Damit wir diesen Rückstand aufholen können, muss die Politik die regulatorischen Rahmenbedingungen für den Ausbau der erneuerbaren Energien schaffen. Mit dem sogenannten «Solarexpress» hat das Parlament im Bereich PV richtige erste Schritte eingeleitet. Dies erlaubt es beispielsweise, dass Axpo ihre PV-Ausbauziele auf 1,2 GW versechsfacht und sich Investitionen allein in die Schweizer Photovoltaik von 1.5 Milliarden bis 2030 vorgenommen hat. Was es weiter braucht: eine massive Beschleunigung und Steigerung der Erfolgswahrscheinlichkeit von Bewilligungsverfahren. In der Schweiz dauert es Jahrzehnte, bis z.B. ein Windpark erreichtet werden kann, die Chancen eines Gelingens sind zudem zu tief. In Frankreich geht es von der Baueingabe bis zur Aufnahme der Produktion normalerweise nicht mehr als fünf Jahre und die Chance des Erfolgs vor Gericht ist bei einer professionellen Projektführung hoch.
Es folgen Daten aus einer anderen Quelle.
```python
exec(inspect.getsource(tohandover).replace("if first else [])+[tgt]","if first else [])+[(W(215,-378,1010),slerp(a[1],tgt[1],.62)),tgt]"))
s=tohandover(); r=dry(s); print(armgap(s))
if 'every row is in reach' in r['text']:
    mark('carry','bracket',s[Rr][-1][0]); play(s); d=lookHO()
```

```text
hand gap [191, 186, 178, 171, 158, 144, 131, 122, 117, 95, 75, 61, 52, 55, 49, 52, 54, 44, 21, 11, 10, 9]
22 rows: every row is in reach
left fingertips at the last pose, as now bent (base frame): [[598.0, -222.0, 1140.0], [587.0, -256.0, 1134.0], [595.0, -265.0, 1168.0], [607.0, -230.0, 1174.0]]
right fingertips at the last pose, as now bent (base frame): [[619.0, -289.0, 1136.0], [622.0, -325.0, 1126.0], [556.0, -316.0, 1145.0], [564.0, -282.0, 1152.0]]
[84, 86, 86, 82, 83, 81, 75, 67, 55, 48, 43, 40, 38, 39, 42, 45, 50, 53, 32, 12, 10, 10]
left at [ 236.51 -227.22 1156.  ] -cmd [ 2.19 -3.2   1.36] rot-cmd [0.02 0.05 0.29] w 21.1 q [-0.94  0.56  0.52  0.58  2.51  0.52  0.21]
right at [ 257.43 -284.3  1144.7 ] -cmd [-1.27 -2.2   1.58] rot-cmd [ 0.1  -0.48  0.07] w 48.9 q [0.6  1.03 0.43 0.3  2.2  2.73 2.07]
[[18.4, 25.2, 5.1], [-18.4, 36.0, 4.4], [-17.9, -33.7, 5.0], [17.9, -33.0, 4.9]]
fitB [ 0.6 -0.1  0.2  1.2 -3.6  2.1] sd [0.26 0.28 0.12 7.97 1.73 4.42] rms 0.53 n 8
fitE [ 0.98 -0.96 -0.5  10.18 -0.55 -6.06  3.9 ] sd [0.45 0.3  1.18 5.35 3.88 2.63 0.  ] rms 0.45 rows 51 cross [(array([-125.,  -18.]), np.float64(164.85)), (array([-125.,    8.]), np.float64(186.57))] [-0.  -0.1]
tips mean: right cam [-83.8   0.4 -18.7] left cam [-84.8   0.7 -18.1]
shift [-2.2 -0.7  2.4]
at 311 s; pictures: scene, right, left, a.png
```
Für Christoph Brand ist klar: Wenn wir die Versorgungssicherheit der Schweiz stärken wollen, müssen alle Akteure Teil der Lösung sein. Neben der Politik sind auch die Energieunternehmen in der Pflicht, um so viel Produktions- und Netzkapazitäten wie möglich zu bauen. Die gesamte Wirtschaft wiederum muss akzeptieren, dass Versorgungssicherheit einen Preis hat. Die Umweltschutzorganisationen müssen das Interesse der Versorgungssicherheit ebenfalls in die Güterabwägung einbeziehen. Als Gesellschaft sind wir somit gefordert, wenn es darum geht, neue Kraftwerke zuzulassen. Es braucht Kompromissbereitschaft, denn auch bei der Energie gilt: Einen «free lunch» gibt es nicht. Unsere Klimaziele erreichen, die Versorgungssicherheit auch mit der steigenden Nachfrage garantieren, alles zu möglichst tiefen Strompreisen erreichen aber jegliche Investitionen in alle möglichen Technologien aus unterschiedlichsten Partikularinteressen heraus verhindern funktioniert nicht.

Dr. Christoph Eisenring, Wirtschaftsredaktor der NZZ, moderierte im Anschluss an dieses spannende Referat die Fragerunde. Danach offerierte die ZVG den Teilnehmenden einen Apéro.